Things to Celebrate May the 4th Be With You…That You Shouldn't Do at Work

* it’s technically May the 6th but know you’re still marathoning Mandolorian
1. Don’t stick cinnamon rolls to either side of your head. Let's face it, not everyone can have that luscious wig they threw on Carrie fisher. But if you come in wearing breakfast pastries over your ears not only will your bosses wonder about your sanity, your coworkers will be annoyed that you didn't bring them any. Plus, you'll attract ants.

2. Just because you're wearing a robe-like white dress without a bra, you are not automatically a princess. Stop trying to put medals on the big hairy guy in the next cubicle.
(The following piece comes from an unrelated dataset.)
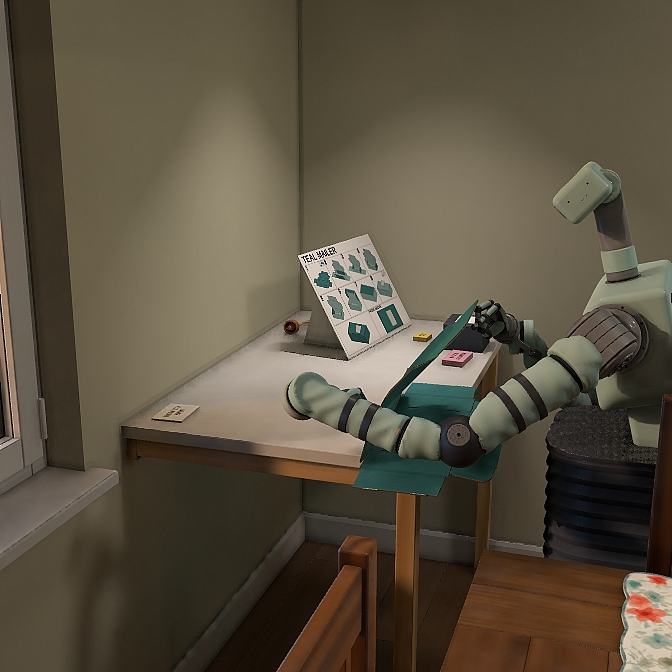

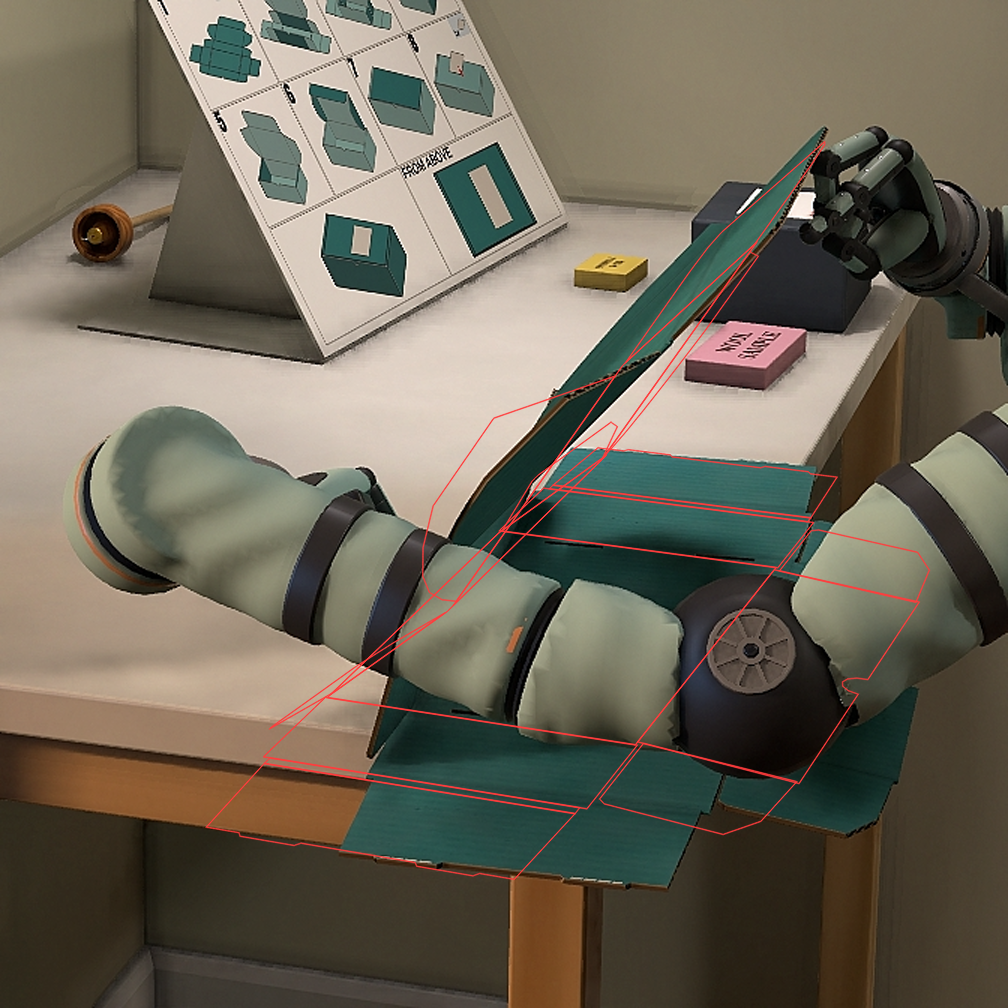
3. Searching through the art installation rock garden for Kyber crystal will not be taken with a grain of salt by office security. I'm pretty sure this is the workplace equivalent of digging through a fountain for pennies. Security won't understand that you need it for your lightsaber.
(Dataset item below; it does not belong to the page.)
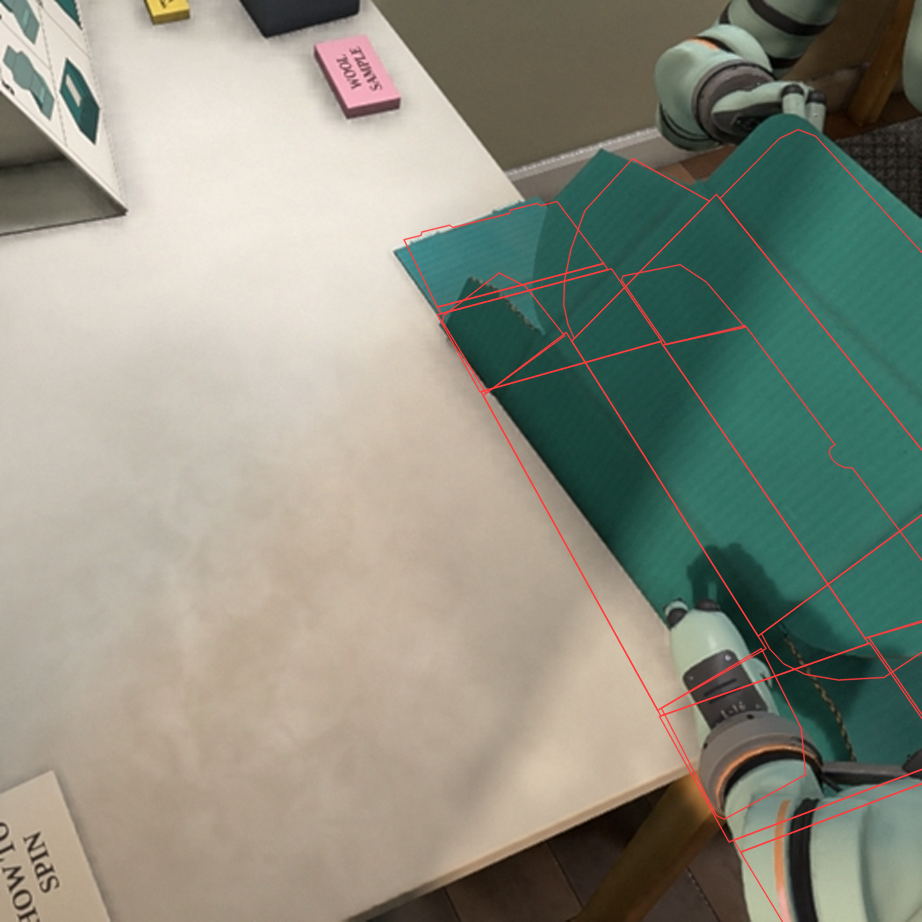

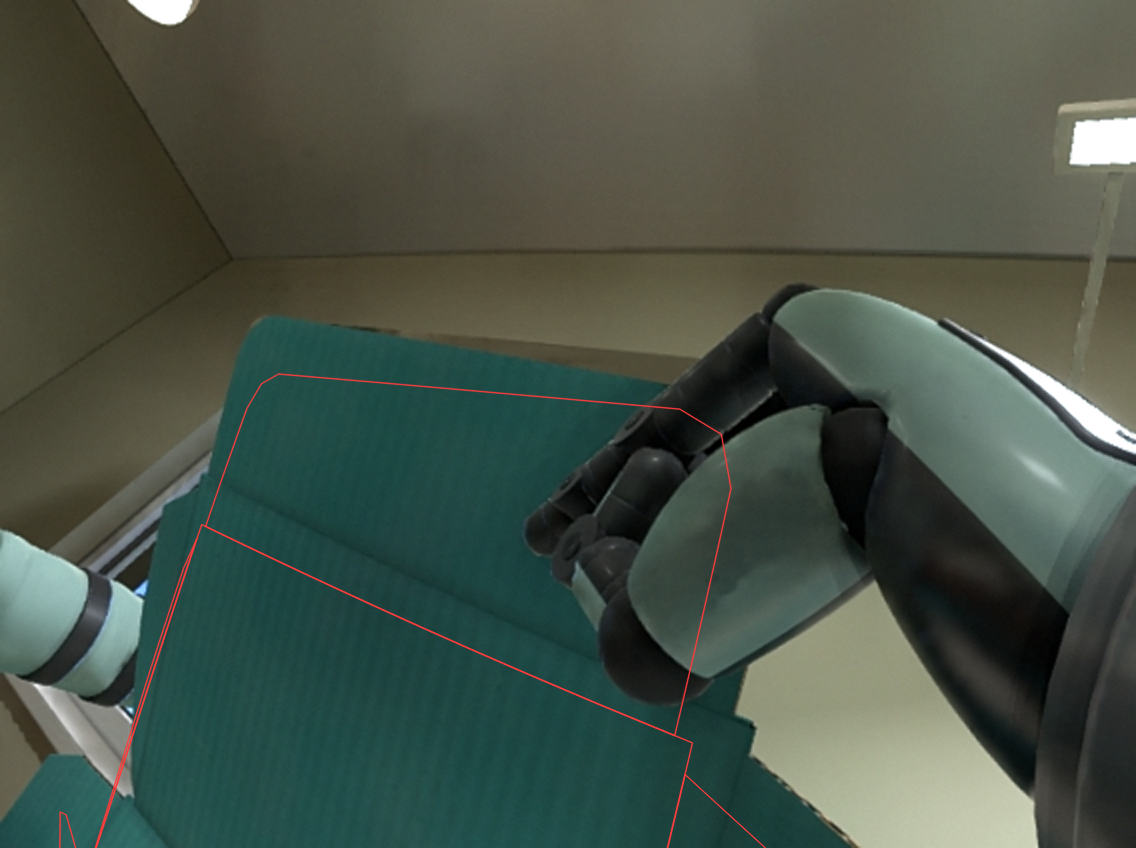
4. Don't spend your whole lunch period trying to pick a fight about ending of Rogue One.

5. Don't try to use the Force to throw plastic cutlery at your coworkers

6. When you overhear other people saying that they are not afraid of your boss, don’t go up to them and whisper in a croaking tone, “You will be. You. Will. Be.”

7. Don't tell your supervisor that you sense is great darkness in her/him

8. Don't announce to everyone that you are going to use the restroom by loudly humming the Imperial March 

9. When you steal someone else's yogurt from the fridge and they catch you, don't declare that you are a smuggler and it's what you do, sweetheart. If they question you further, don't then additionally declare that you are only there to get paid.

10. Don't fill out reports while muttering under your breath, “I am one with the force. The force is one with me.”

11. Every time the copy machine acts up, don't start pleading with it by using the words, “Droid please!”

12. Don't tell people to get out of your cubicle by singing the Bea Arthur song from the Christmas special.

13. Don't find your coworkers service dog and try to explain to it what a helmet is (or ask it to raise your orphaned children if you are ever killed upon Endor).

14. Don't reply to every piece of office gossip with, “Nooooo! That's not true! That's impossible!”

15.  And finally when your boss tells you that you have been fired for your strange shenanigans, don't tell them that if they strike you down it will only make you more powerful.